Antibiotic-resistant bacteria are a global health threat and killed an estimated 1.27 million people in 2019. The overuse of antibiotic medication is often blamed for creating these deadly pathogens, but now scientists at The University of Texas at Austin have found a new contributor: bacterial swarms that create ideal breeding grounds to evolve antibiotic resistance, even in the absence of antibiotics. The scientists' findings suggest a potential chink in bacteria's armor that could offer new ways of reducing antibiotic-resistant infections by using a combination of already existing drugs.
In a paper out today in Molecular Cell, researchers observed swarms of E. coli bacteria and monitored specific bacterial structures that flush antibiotics out of the cells, called efflux pumps. When bacteria are exposed to antibiotics, efflux activity naturally increases, giving the bacteria a temporary respite. The new finding is that efflux activity itself accelerates the acquisition of mutations, leading to permanent antibiotic resistance. But bacteria have to make tradeoffs for that resistance, becoming less fit overall. When the antibiotics stop, these fitness-compromised mutants face extinction. The new study shows how these mutants nonetheless survive by pushing the weaker but antibiotic-resistant bacteria to the edges of the swarm where they have less competition. They have labeled this phenomenon 'phenotype surfing'.

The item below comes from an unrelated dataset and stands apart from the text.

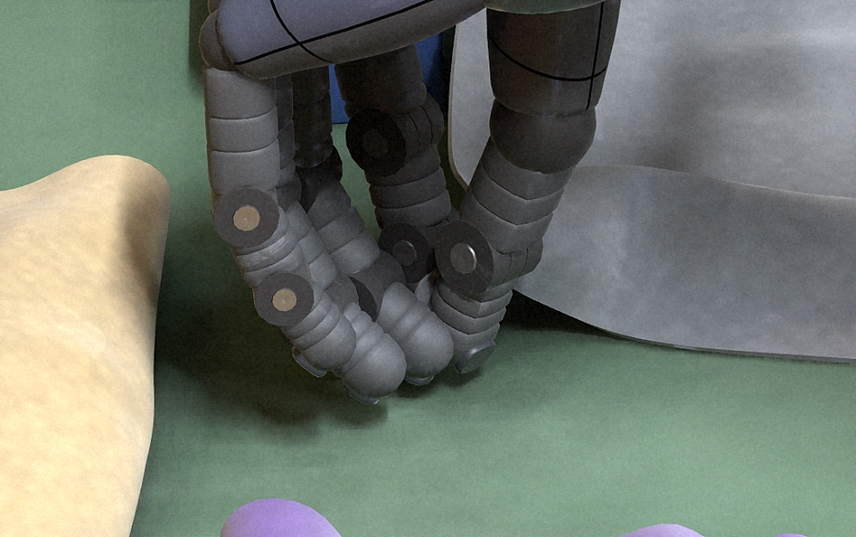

"This is a bet-hedging strategy for the bacterial population," said Rasika Harshey, professor of molecular biosciences and UT Austin's Lorene Morrow Kelly professor in microbiology, an author of the study. "Mutations are a gamble and the odds are terrible. Most mutants are going to die. But as conditions change, sometimes the mutants are at an advantage and sometimes the originals are. This way, the bacterial swarm is prepared to survive any challenging or changing environment." The hunt for nutrients produces enough stress to keep both the high-efflux activity and the antibiotic resistance in this population of bacteria, even in the absence of antibiotics.
Details from the new study help illuminate how drug makers and doctors may be able to better target the processes by which bacteria gain and retain resistance. "We've shown that as proof of principle, you can combine drugs that target efflux, which already exist, with conventional antibiotics, and we may be able to stop the process by which resistance is acquired," Harshey said.
"When bacteria activate pumps to flush out antibiotics, it starts a cascade of processes that can cause them to mutate much faster," said Souvik Bhattacharyya, a research associate in the Department of Molecular Biosciences at UT Austin. "We set out to find out how they were hanging on to that antibiotic resistance without the pressure of antibiotics. What we found is that the swarm works together and creates a breeding ground for mutants at the edges where they can survive. Those genes can therefore stay in the mix until they are needed."
The team plans to continue their research and explore which drugs most effectively inhibit efflux and how bacteria adapt to them. Efflux is high in biofilms and other clinical settings, where this work can find application.
Dylan M. Pfannenstiel, YuneSahng Hwang and Khang Ho of UT Austin, Madhumita Bhattacharyya of Technical University of Munich and Anjan K. Nandi of the Indian Institute of Science Education and Research also contributed to the research. The research was funded by grants from the National Institutes of Health.